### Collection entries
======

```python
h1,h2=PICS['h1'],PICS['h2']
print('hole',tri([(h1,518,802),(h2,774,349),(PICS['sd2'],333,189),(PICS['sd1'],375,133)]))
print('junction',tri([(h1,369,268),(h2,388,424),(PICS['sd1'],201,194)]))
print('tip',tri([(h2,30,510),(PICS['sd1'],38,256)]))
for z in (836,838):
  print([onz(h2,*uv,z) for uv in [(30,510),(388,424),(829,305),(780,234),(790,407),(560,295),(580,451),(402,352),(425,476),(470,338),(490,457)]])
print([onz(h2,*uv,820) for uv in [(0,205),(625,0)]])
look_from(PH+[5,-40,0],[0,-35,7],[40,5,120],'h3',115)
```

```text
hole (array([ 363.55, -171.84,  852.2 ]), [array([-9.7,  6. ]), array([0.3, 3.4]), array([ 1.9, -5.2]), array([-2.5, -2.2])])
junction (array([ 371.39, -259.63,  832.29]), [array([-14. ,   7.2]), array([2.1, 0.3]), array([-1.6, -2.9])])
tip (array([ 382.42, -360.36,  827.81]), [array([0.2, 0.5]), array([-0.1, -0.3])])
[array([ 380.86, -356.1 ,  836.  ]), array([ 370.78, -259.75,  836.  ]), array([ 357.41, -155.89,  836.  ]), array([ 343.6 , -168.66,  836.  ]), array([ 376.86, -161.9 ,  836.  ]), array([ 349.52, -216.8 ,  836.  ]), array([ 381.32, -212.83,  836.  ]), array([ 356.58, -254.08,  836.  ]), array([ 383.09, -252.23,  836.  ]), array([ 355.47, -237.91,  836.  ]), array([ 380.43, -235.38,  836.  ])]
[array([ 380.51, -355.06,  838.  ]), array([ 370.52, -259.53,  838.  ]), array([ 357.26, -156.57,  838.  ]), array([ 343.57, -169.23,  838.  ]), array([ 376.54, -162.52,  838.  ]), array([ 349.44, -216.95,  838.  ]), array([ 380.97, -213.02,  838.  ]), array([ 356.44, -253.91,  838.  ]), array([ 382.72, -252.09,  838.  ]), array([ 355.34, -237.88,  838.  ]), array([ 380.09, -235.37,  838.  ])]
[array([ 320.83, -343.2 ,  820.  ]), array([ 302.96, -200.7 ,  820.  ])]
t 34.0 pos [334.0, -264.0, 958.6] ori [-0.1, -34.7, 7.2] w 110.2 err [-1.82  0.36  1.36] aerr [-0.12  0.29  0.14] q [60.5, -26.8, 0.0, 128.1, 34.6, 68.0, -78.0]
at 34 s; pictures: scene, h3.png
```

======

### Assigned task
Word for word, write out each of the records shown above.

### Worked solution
```python
h1,h2=PICS['h1'],PICS['h2']
print('hole',tri([(h1,518,802),(h2,774,349),(PICS['sd2'],333,189),(PICS['sd1'],375,133)]))
print('junction',tri([(h1,369,268),(h2,388,424),(PICS['sd1'],201,194)]))
print('tip',tri([(h2,30,510),(PICS['sd1'],38,256)]))
for z in (836,838):
  print([onz(h2,*uv,z) for uv in [(30,510),(388,424),(829,305),(780,234),(790,407),(560,295),(580,451),(402,352),(425,476),(470,338),(490,457)]])
print([onz(h2,*uv,820) for uv in [(0,205),(625,0)]])
look_from(PH+[5,-40,0],[0,-35,7],[40,5,120],'h3',115)
```

```text
hole (array([ 363.55, -171.84,  852.2 ]), [array([-9.7,  6. ]), array([0.3, 3.4]), array([ 1.9, -5.2]), array([-2.5, -2.2])])
junction (array([ 371.39, -259.63,  832.29]), [array([-14. ,   7.2]), array([2.1, 0.3]), array([-1.6, -2.9])])
tip (array([ 382.42, -360.36,  827.81]), [array([0.2, 0.5]), array([-0.1, -0.3])])
[array([ 380.86, -356.1 ,  836.  ]), array([ 370.78, -259.75,  836.  ]), array([ 357.41, -155.89,  836.  ]), array([ 343.6 , -168.66,  836.  ]), array([ 376.86, -161.9 ,  836.  ]), array([ 349.52, -216.8 ,  836.  ]), array([ 381.32, -212.83,  836.  ]), array([ 356.58, -254.08,  836.  ]), array([ 383.09, -252.23,  836.  ]), array([ 355.47, -237.91,  836.  ]), array([ 380.43, -235.38,  836.  ])]
[array([ 380.51, -355.06,  838.  ]), array([ 370.52, -259.53,  838.  ]), array([ 357.26, -156.57,  838.  ]), array([ 343.57, -169.23,  838.  ]), array([ 376.54, -162.52,  838.  ]), array([ 349.44, -216.95,  838.  ]), array([ 380.97, -213.02,  838.  ]), array([ 356.44, -253.91,  838.  ]), array([ 382.72, -252.09,  838.  ]), array([ 355.34, -237.88,  838.  ]), array([ 380.09, -235.37,  838.  ])]
[array([ 320.83, -343.2 ,  820.  ]), array([ 302.96, -200.7 ,  820.  ])]
t 34.0 pos [334.0, -264.0, 958.6] ori [-0.1, -34.7, 7.2] w 110.2 err [-1.82  0.36  1.36] aerr [-0.12  0.29  0.14] q [60.5, -26.8, 0.0, 128.1, 34.6, 68.0, -78.0]
at 34 s; pictures: scene, h3.png
```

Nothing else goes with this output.